With their criminal husbands suddenly out of the picture, a small crew of desperate women (Melissa McCarthy, Tiffany Haddish, Elisabeth Moss) decide to step into their shoes, pick up where they left off and prove their mettle in a brutal realm. So reads a potential synopsis of Andrea Berloff‘s The Kitchen (Warner Bros., 8.9), an apparently non-comedic period crime drama set in Hell’s Kitchen and based on a Vertigo comic book miniseries by Ollie Masters and Ming Doyle.

Marketing slogan suggestion #1: “This may sound like Widows II, but that was 21st Century Chicago and this is midtown Manhattan in the late ’70s. So in a way we were first even though we’re second.”

Marketing slogan suggestion #2: “Those Widows women were following in the footsteps of three very tough Manhattan forebears, and they didn’t even know it!”

No matter how you sell it, audiences are naturally going to say “this again?”

Widows was born a little over four years ago (March of ’15) when it was announced that Steve McQueen and Gillian Flynn would adapt the British ’80s TV series into a feature with McQueen directing. Two years later (February ’17) Berloff was hired by New Line execs to direct The Kitchen, which she’d previously adapted into a screenplay.

Widows began principal photography in on 5.8.17. The Kitchen began principal photography on 5.7.18. Widows premiered at the Toronto Film Festival on on 9.8.18 and opened three months later. The Kitchen, as noted, will open on 8.9.19.

The only thing could possibly save The Kitchen would be if it were filmed as a black comedy. With McCarthy and Haddish in the leads, that would seem like a natural way to go. But the trailer indicates that it’s mostly a straight violent drama (the musical theme is “Paint It Black”) with a few ironic asides (“What do you wear to a mob meeting? Do you get dressed up?”)

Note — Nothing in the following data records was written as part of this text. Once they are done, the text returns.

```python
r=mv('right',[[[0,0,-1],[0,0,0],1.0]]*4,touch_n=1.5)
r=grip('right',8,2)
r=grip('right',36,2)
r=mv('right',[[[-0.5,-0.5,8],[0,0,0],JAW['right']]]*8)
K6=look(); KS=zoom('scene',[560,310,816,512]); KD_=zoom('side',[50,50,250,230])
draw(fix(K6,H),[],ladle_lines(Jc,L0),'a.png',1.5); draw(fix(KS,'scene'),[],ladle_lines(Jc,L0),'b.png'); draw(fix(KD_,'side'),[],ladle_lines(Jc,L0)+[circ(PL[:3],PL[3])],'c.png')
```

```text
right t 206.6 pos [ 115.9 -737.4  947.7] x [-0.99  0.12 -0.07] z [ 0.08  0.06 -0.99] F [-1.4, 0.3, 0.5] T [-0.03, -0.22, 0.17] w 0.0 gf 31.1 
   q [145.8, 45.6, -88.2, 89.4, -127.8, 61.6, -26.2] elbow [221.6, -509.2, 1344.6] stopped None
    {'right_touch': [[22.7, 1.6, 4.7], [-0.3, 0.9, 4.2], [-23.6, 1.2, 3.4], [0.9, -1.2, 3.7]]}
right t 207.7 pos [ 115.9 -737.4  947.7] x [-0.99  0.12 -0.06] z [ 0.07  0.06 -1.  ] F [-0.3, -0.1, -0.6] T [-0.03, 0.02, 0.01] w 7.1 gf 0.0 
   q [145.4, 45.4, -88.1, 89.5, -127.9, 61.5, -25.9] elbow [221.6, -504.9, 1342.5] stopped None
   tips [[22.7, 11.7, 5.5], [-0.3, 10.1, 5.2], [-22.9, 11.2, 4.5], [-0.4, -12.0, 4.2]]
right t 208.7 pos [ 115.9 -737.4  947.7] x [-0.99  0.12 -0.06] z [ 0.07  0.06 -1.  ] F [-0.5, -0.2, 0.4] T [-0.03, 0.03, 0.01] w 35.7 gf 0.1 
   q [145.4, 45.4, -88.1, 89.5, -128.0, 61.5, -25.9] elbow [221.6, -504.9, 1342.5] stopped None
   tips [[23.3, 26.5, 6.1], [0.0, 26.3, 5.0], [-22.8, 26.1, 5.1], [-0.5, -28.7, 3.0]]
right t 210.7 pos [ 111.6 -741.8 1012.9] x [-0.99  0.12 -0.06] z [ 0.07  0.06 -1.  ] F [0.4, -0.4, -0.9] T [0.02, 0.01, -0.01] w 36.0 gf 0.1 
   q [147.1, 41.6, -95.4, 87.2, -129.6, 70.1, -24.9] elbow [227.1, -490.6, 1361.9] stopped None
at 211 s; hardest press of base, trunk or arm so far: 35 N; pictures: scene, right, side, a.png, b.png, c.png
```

Put another way, how could Berloff and her producers, Michael De Luca and Marcus Viscidi, have decided against making a black comedy version of more or less the same plot, i.e., “women criminals muscle their way into a brutally tough, all-male arena”? In what galaxy could they have decided “it doesn’t matter if we wind up looking like Widows II: Manhattan Moms in the marketing materials — we’ll carve out our own identity regardless”?